Doxazosin Gegenanzeigen

Doxazosin darf nicht angewendet werden bei:

  • Überempfindlichkeit gegen den Wirkstoff oder ähnliche Substanzen wie die Chinazoline Prazosin oder Terazosin (ebenfalls Alpha-Sympatholytika)
  • Patienten mit gutartiger Prostatavergrößerung und niedrigem Blutdruck in der Vorgeschichte
  • Patienten mit gutartiger Prostatavergrößerung und Blutdruckabfällen nach Lagewechsel (zum Beispiel beim Aufrichten vom Liegen oder Sitzen in den Stand) in der Vorgeschichte
  • Patienten mit gutartiger Prostatavergrößerung, die an Stauungen der oberen Harnwege (wie Harnleiterverengungen) leiden
  • Patienten mit gutartiger Prostatavergrößerung und einer chronischen Harnwegsinfektion
  • Patienten mit gutartiger Prostatavergrößerung und Blasensteinen.

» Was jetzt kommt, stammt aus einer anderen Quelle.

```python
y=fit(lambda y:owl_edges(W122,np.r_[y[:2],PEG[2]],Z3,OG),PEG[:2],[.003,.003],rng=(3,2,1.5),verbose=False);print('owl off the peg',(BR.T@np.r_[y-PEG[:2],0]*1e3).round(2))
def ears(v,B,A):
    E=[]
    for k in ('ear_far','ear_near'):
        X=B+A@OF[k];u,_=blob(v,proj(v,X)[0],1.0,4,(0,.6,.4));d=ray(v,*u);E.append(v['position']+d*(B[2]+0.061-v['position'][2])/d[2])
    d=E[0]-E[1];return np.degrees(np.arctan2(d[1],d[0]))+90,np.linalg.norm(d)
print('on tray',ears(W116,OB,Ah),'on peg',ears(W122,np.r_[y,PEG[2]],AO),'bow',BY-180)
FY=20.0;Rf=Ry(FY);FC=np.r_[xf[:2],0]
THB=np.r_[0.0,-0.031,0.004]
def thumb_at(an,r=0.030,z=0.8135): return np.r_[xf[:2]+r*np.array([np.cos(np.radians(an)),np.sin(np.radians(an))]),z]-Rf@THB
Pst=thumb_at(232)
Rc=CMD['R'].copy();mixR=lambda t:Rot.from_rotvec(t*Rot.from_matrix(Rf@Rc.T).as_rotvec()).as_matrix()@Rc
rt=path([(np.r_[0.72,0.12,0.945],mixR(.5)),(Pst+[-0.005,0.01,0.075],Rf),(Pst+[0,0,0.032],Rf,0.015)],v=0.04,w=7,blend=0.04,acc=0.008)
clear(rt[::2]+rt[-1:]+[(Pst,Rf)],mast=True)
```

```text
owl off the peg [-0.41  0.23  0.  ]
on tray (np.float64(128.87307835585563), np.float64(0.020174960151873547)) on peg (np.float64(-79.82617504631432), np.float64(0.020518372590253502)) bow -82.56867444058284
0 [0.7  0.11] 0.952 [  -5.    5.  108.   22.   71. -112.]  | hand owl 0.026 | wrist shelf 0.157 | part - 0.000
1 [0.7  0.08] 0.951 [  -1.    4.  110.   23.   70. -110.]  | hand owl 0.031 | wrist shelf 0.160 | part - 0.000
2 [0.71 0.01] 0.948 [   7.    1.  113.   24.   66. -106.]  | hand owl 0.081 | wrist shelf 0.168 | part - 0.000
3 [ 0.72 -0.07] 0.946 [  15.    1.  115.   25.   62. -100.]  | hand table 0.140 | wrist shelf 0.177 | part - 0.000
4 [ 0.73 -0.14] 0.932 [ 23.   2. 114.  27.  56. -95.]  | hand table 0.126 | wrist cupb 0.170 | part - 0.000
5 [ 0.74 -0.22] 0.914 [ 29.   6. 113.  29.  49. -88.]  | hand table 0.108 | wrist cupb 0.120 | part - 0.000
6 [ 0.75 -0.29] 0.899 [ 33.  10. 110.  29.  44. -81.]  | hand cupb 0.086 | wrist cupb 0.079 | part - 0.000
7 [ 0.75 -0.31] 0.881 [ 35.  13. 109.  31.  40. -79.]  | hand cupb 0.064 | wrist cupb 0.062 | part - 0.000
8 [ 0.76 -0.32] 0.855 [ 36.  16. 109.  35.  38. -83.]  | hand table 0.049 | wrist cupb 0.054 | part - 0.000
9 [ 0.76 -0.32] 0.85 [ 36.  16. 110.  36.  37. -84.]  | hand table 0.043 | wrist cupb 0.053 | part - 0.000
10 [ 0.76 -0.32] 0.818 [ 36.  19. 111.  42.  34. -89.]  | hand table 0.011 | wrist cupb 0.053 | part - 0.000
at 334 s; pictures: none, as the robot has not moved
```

Von einer Anwendung wird vorsorglich ebenfalls abgeraten bei Patienten mit:

  • Überlaufblase
  • vermindertem Harnabgang (Anurie
  • fortschreitender Nierenfunktionsschwäche.

Patienten mit salzarmer Diät oder einer entwässernden Therapie (Diuretikabehandlung) haben vermutlich ein erhöhtes Risiko für das Auftreten von Blutdruckabfällen nach Lagewechsel (zum Beispiel beim Aufrichten vom Liegen oder Sitzen in den Stand). Diese Patienten sollten deshalb sorgfältig ärztlich überwacht werden.

Wegen der gefäßerweiternden Wirkung von Doxazosin sollte der Wirkstoff bei folgenden herzbedingten Notfallsituationen nur mit ärztlicher Vorsicht eingesetzt werden:

  • Wasseransammlung im Lungengewebe (Lungenödem) durch Verengungen der Aortenklappe oder der Mitralklappe
  • Herzmuskelschwäche, weil der Durchblutungsbedarf der Organe aufgrund anderer Erkrankungen nicht mehr gedeckt werden kann (wie zum Beispiel bei Blutarmut oder Schilddrüsenüberfunktion)
  • Herzmuskelschwäche des rechten Herzens, bedingt durch Verschluss eines Lungenblutgefäßes (Lungenembolie) oder einer Flüssigkeitsansammlung im Herzbeutel (Perikarderguss)
  • Herzmuskelschwäche des linken Herzens mit niedrigem Füllungsdruck.
Patienten mit schwerer Herzkranzgefäßverengung (koronarer Herzerkrankung) müssen besonders sorgfältig vom Arzt überwacht werden. Bei ihnen kann ein zu rascher oder zu hoher Blutdruckabfall zu einer Verschlechterung der Angina pectoris-Beschwerden (sogenannte Brustenge oder Herzenge) führen.

Ärztliche Vorsicht ist ebenfalls angebracht bei Patienten, die gleichzeitig leberstoffwechselbeeinflussende Medikamente erhalten (wie Cimetidin zur Behandlung bei Magenschleimhautentzündung).

Patienten mit schwerer Leberfunktionseinschränkung sollten aufgrund fehlender Erfahrungen nicht mit Doxazosin behandelt werden. Bei Patienten mit  leichter bis mäßig eingeschränkter Leberfunktion sollte vor Behandlungsbeginn eine Nutzen-Risiko-Abwägung erfolgen. Entscheidet sich der Arzt für eine Behandlung mit Doxazosin, sollte diese vorsichtig erfolgen.

Doxazosin bei Schwangerschaft & Stillzeit

Während der Schwangerschaft sollte Doxazosin aufgrund mangelnder Erfahrung mit der Anwendung bei schwangeren Frauen nur nach ärztlicher Nutzen-Risiko-Abwägung angewendet werden.

Es ist nicht bekannt, ob Doxazosin beim Menschen in die Muttermilch beim Menschen übergeht.  Tierversuche legen diese Vermutung aber nahe. Deshalb sollte der Wirkstoff nicht von stillenden Frauen angewendet werden. Wenn der Arzt eine Therapie für unumgänglich hält, muss vor Behandlungsbeginn abgestillt werden.

Doxazosin und Kinder

Doxazosin ist für die Behandlung von Kindern nicht geeignet.